Mosers Nachfolgerin Margit Kraker wird heute, Donnerstag, vom Nationalrat gewählt.
WIEN. Er? Ein Rufer in der Wüste? „Nein, das bin ich nicht“, sagt der scheidende Rechnungshofpräsident Josef Moser bei seiner Abschiedspressekonferenz am Mittwoch. Immerhin seien 80 Prozent der Empfehlungen an die öffentliche Verwaltung seit 2007 auch umgesetzt oder eine Umsetzung zugesagt worden. Aber: Die 20 Prozent, die nicht umgesetzt wurden, haben es in sich. Denn dabei handelt es sich laut Moser um jene Bereiche, wo am meisten Geld durch Doppelgleisigkeiten, Ineffizienz oder Kompetenz-Wirrwarr versickert: im Schul-, Gesundheits-, Sozial- oder Pensionssystem und im weiten Feld der Förderungen.
Dass es Reformen brauche, sei fast allen politisch Verantwortlichen klar. „Nun ist es höchste Zeit, dem Wollen ein Tun folgen zu lassen“, fordert Moser und legte ein Abschiedsgeschenk auf den Tisch: einen 474-Seiten-Wälzer mit 1007 Empfehlungen, wie man Österreich besser, effizienter und bürgernaher verwalten und gestalten könnte. Es ist eine erweiterte Neuauflage eines Positionspapiers, das der RH schon vor Jahren herausgegeben hat – ohne großen Widerhall.
Die Notwendigkeit für Strukturreformen sieht Moser mehr denn je.

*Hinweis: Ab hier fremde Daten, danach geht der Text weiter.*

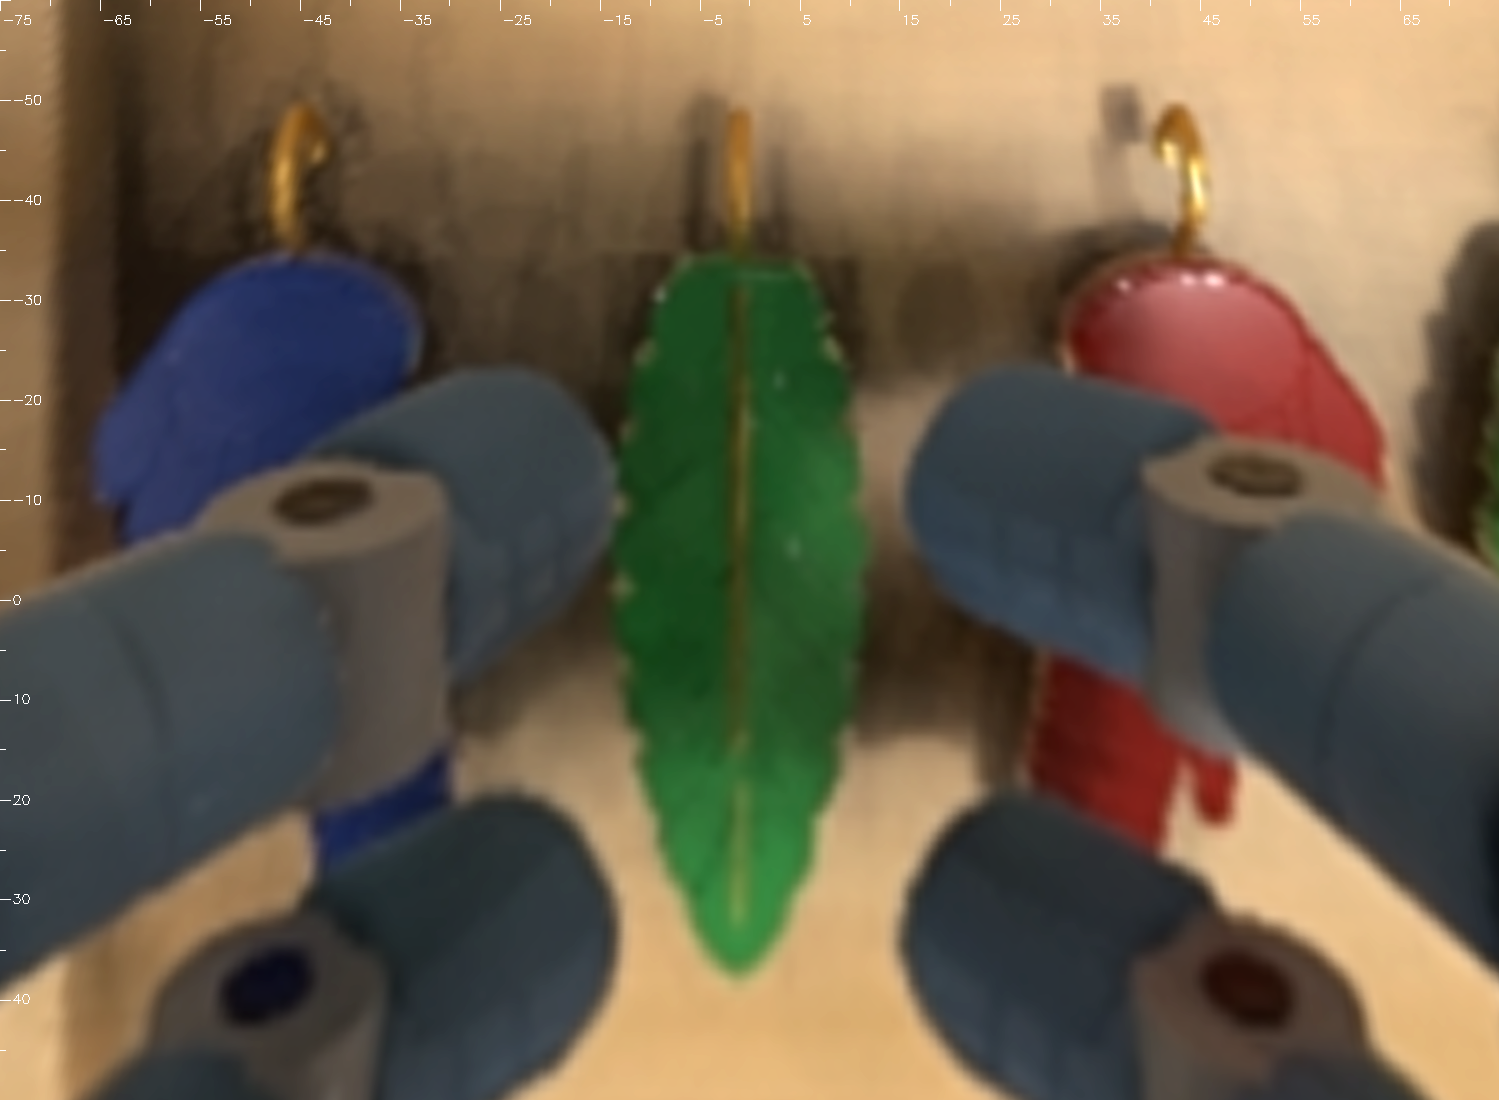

Denn der budgetäre Spielraum wird immer geringer, wie er betonte: Seit 2010 sei die staatliche Gesamtverschuldung um 37 Milliarden Euro auf 290,7 Milliarden Euro gestiegen und zugleich die Abgabenquote – ohnehin schon eine der höchsten in Europa – von 41,1 Prozent auf 43,9 Prozent geklettert. „Österreich ist ärmer geworden“, sagte Moser. Denn statt nachhaltig zu wirtschaften, lebe Österreich von seiner Substanz. Darauf habe der Rech- nungshof schon 2006 hingewiesen. Mit jedem Tag, der vergehe, mit jedem Monat werde die Lage dramatischer. „Ohne Strukturreformen wird es nicht weiterhin für alle die gleichen Leistungen geben können“, warnte Moser. Schon im Bundesfinanzrahmen von 2016 bis 2020 sei die prozentuelle Steigerung bei den Ausgaben für Bildung, Wissenschaft und Forschung geringer als in den Jahren 2011 bis 2015. So wurden etwa 2014 8,64 Milliarden Euro für Bildung ausgegeben. Da das schon damals hinten und vorn nicht gereicht hat, mussten die Schulmieten an die Bundesimmobiliengesellschaft gestundet werden. Heuer seien offiziell 8,14 Mrd. Euro veranschlagt – und die Mieten würden fällig. Moser: „Wie soll man da mit weniger Geld das Auslangen finden? Indem man ineffiziente Strukturen weiter füttert. Das ist eine fatale Situation, die dem sozialen Frieden nicht guttut.“Vor allem gehe es darum, die Mittel effizienter einzusetzen. „Wir sollten unseren Kindern nicht einen Rucksack übergeben, den sie nicht mehr tragen können, sondern Ressourcen, damit sie zumindest so gut leben können, wie wir es tun.“
Zu den politischen Spielchen rund um die Bestellung seiner Nachfolgerin Margit Kraker wollte sich Moser nicht äußern. Er kenne aber die Direktorin des steirischen Landes-RH seit Jahren und sei sich sicher, dass sie ihre neue Aufgabe an der Spitze des Rechnungshofs gut wahrnehmen werde.
Was seine persönliche Zukunft angeht, gab sich der 60-Jährige zugeknöpft. Da sei noch keine Entscheidung gefallen. Sofern er gefragt werde, bringe er aber seine Expertise, die er sich in zwölf Jahren als oberster Kontrollor angeeignet habe, weiter gern ein, sagte Moser.